Bilimsel etkinliklere, kurslara ve kongrelere bütçemiz yettiğince katılım sağlamaya çalışıyoruz. Ürünlerimiz tüm cerrahi branşlarda kullanıldığından her cerrahi etkinliğe katılmamız yönünde talepler geliyor. Döviz artışından ve uzayan ödeme vadelerinden dolayı seçici olmak zorunda kalıyoruz. Bu sene uzmanların, asistanların yetişmesi için düzenlenen Türk Cerrahi Derneği’nin Temel Cerrahi Kurslarının ve Rekonstrüktif Mikrocerrahi Derneği’nin Temel Mikrocerrahi Kurslarının sponsoruyuz. Bizim önceliğimiz eğitim ve bilime katkı. Ayrıca Kalp Damar Cerrahisi, Robotik Cerrahi, KBB, Jinekoloji, Ağız ve Çene Cerrahisi, Plastik ve Estetik Cerrahi, Genel Cerrahi alanlarında düzenlenecek 30’a yakın organizasyona katılım sağlayacağız. Bizler için bu kongreler cerrahlarla, hemşirelerle bir arada olmak ve onların deneyimlerini öğrenmek, paylaşmak için çok değerli fırsatlar. İhracat hedeflerimiz için de; Temmuz ayında Amerika’da FIME’ye, Ekim ayında Nijerya’da Medic West ve Kasım ayında da Almanya’da Medica fuarlarında stand açacağız.

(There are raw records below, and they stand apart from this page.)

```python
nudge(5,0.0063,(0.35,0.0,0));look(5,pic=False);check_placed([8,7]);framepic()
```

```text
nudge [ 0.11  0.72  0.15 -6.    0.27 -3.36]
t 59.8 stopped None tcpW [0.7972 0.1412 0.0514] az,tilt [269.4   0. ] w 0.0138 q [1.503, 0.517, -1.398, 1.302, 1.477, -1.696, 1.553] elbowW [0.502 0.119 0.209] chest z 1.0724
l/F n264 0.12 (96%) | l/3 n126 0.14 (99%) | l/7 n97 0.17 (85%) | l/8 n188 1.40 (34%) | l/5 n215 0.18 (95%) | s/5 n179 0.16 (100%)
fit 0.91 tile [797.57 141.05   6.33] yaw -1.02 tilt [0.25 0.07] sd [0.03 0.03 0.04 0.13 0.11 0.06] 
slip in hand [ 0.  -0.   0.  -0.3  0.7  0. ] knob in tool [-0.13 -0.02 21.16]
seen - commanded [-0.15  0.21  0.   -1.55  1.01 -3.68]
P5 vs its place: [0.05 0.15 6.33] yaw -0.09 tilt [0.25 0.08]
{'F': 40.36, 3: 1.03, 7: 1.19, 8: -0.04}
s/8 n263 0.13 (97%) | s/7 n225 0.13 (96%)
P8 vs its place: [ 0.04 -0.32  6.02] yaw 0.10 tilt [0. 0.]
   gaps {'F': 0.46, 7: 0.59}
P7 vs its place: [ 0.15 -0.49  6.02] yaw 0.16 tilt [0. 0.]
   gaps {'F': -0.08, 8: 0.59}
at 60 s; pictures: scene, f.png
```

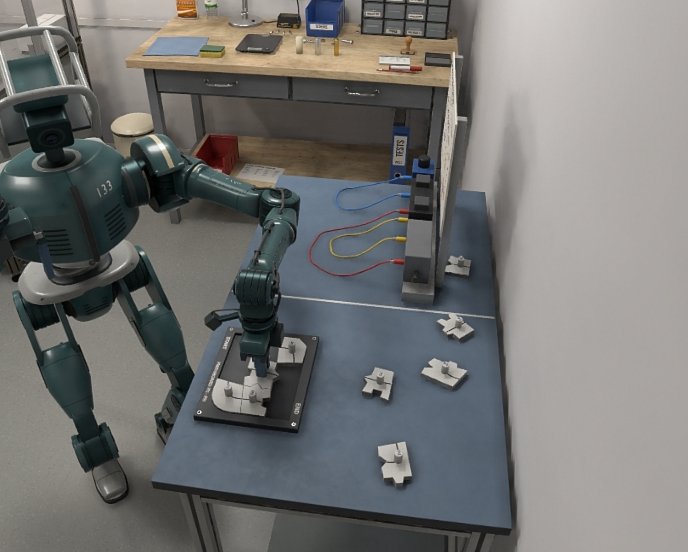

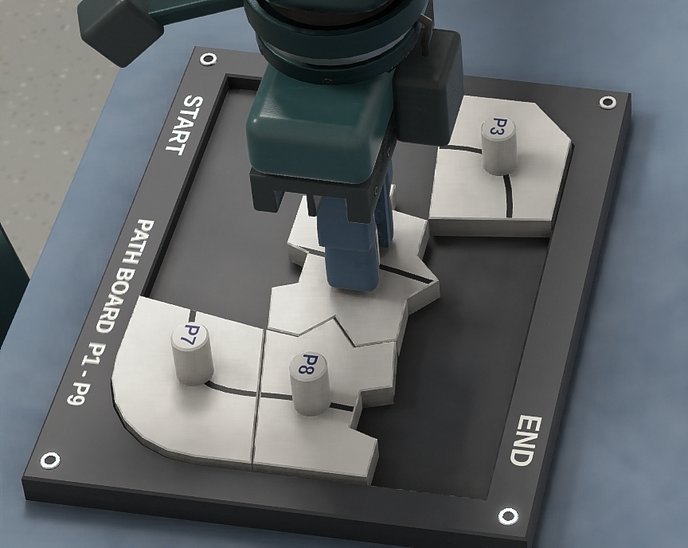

Sosyal sorumluluk projelerine büyük önem veriyorsunuz. Biraz da bu çalışmalarınızdan bahsedebilir misiniz?
Yetmeye çabaladığımız, destek vermeye çalıştığımız projelerimizden bazıları: “Leyla’dan sonra” projesinde genç doktor arkadaşlarımız kanser tedavisi gören çocuklara oyuncaklar, hediyeler alıyor. Yıl boyunca biz de Türkiye’nin değişik illerindeki bu aktivitelerindeki kargo masraflarını karşılıyoruz. Ankara Çınar Lions Kulübü #minikayaklarüşümesin projesinde de, ev yapımı #sevgikurabiyelerinden satın alarak, Doğu ve Güneydoğu Anadolu’daki köy okullarında maddi imkânları kısıtlı çocuklara bot gönderimine destek olduk. Üretim, istihdam önemli diyoruz ama aslında ülkemizin geleceği için en önemli yatırım eğitim. Geliri Türk Eğitim Vakfı’na bağışlanmak üzere, Trabzon’da 25 Mart’da “Orada Duruverseydi Zaman” müzikal belgeseline sponsor olduk. Pınar Ayhan’ın tek kişilik performansı ile Türkiye’nin yakın tarihi, Cumhuriyet’in kuruluş yılları ve dönüm noktalarını anlatan tarihi bir gösteriyi Trabzon halkıyla buluşturmuş olduk. Doğsan 1970 yılında kurulurken Türkiye’de olmayan bir ürünü üretmek hedeflenmiş. Hayallerin peşinden gitmek bizde bir gelenek oldu. #mercanaşkına hayalinin peşine takıldık. Türkiye’de ilki gerçekleştirilen Adamer projesine Doğsan olarak biz de destek sağladık. Marmara’daki canlılığı koruyabilmek ve ekosistemin bozulmasını engelleyebilmek için Sivriada’dan Neandros adasına özel yöntemlerle, scuba dalgıçlarıyla mercanlar taşındı. Marmara Üniversitesi Korfbol takımının Türkiye’de önce forma sonra da Portekiz’de düzenlenen Avrupa Şampiyonası’ndaki sponsoru olduk. Takımın as oyuncularından Aktuğ sayesinde daha önce hiç haberimiz olmayan bir spor dalıyla tanıştık. Korfbol; kızların ve erkeklerin aynı takımda yer alarak oynadığı dünyadaki tek spor. Amatör ruh ile yapılan ve ayakta alkışlanması gereken bu projeleri destekleyebilmek bizim için çok huzur ve onur verici.